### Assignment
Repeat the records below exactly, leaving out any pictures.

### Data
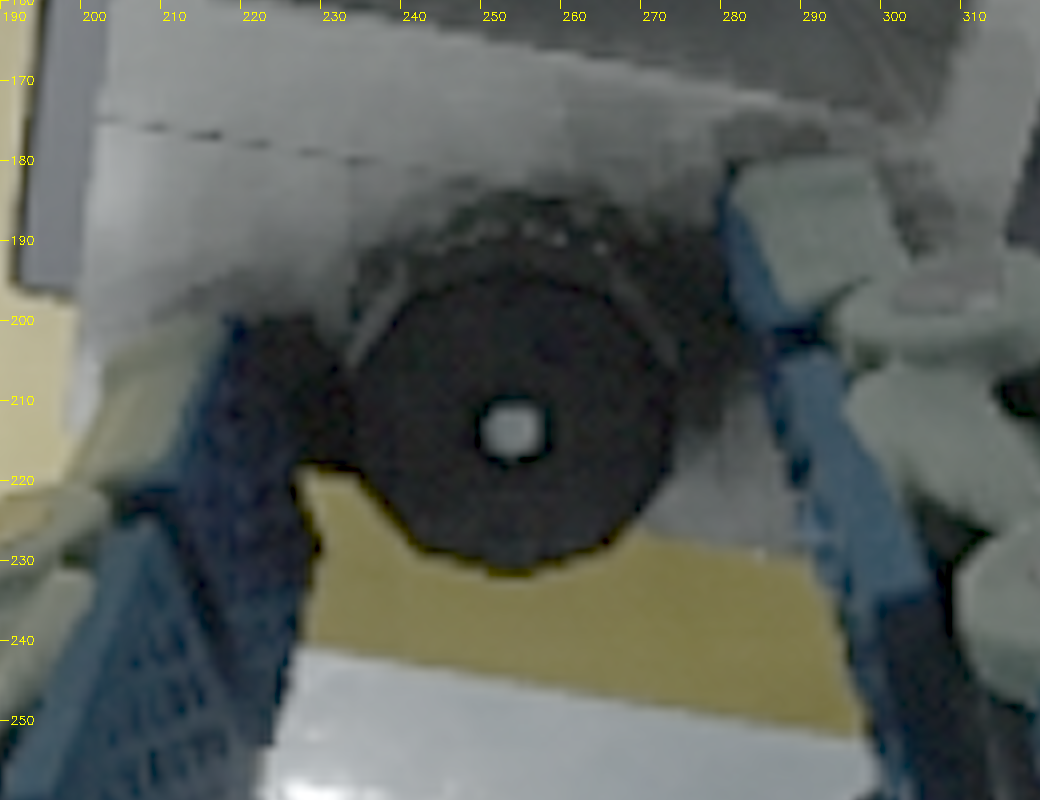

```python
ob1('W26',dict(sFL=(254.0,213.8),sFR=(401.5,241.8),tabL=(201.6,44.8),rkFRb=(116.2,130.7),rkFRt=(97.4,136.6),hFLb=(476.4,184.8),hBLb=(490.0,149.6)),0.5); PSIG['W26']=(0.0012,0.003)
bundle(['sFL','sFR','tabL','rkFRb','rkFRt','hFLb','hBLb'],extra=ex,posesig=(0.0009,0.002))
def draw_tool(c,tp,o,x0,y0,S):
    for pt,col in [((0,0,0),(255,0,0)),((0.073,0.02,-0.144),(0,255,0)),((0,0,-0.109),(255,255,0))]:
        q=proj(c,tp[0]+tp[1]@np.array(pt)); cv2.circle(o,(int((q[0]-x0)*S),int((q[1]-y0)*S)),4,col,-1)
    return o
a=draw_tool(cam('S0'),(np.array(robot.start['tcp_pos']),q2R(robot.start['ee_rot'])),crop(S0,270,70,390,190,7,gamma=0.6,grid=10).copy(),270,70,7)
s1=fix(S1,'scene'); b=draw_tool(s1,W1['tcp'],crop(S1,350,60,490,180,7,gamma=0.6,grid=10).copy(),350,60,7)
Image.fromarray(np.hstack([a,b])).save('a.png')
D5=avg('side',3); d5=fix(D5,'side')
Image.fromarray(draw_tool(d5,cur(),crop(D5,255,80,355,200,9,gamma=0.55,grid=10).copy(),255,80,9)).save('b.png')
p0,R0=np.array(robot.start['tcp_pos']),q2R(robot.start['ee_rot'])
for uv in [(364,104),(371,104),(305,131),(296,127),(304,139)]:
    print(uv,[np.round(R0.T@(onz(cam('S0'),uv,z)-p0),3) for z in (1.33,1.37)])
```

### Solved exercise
```python
ob1('W26',dict(sFL=(254.0,213.8),sFR=(401.5,241.8),tabL=(201.6,44.8),rkFRb=(116.2,130.7),rkFRt=(97.4,136.6),hFLb=(476.4,184.8),hBLb=(490.0,149.6)),0.5); PSIG['W26']=(0.0012,0.003)
bundle(['sFL','sFR','tabL','rkFRb','rkFRt','hFLb','hBLb'],extra=ex,posesig=(0.0009,0.002))
def draw_tool(c,tp,o,x0,y0,S):
    for pt,col in [((0,0,0),(255,0,0)),((0.073,0.02,-0.144),(0,255,0)),((0,0,-0.109),(255,255,0))]:
        q=proj(c,tp[0]+tp[1]@np.array(pt)); cv2.circle(o,(int((q[0]-x0)*S),int((q[1]-y0)*S)),4,col,-1)
    return o
a=draw_tool(cam('S0'),(np.array(robot.start['tcp_pos']),q2R(robot.start['ee_rot'])),crop(S0,270,70,390,190,7,gamma=0.6,grid=10).copy(),270,70,7)
s1=fix(S1,'scene'); b=draw_tool(s1,W1['tcp'],crop(S1,350,60,490,180,7,gamma=0.6,grid=10).copy(),350,60,7)
Image.fromarray(np.hstack([a,b])).save('a.png')
D5=avg('side',3); d5=fix(D5,'side')
Image.fromarray(draw_tool(d5,cur(),crop(D5,255,80,355,200,9,gamma=0.55,grid=10).copy(),255,80,9)).save('b.png')
p0,R0=np.array(robot.start['tcp_pos']),q2R(robot.start['ee_rot'])
for uv in [(364,104),(371,104),(305,131),(296,127),(304,139)]:
    print(uv,[np.round(R0.T@(onz(cam('S0'),uv,z)-p0),3) for z in (1.33,1.37)])
```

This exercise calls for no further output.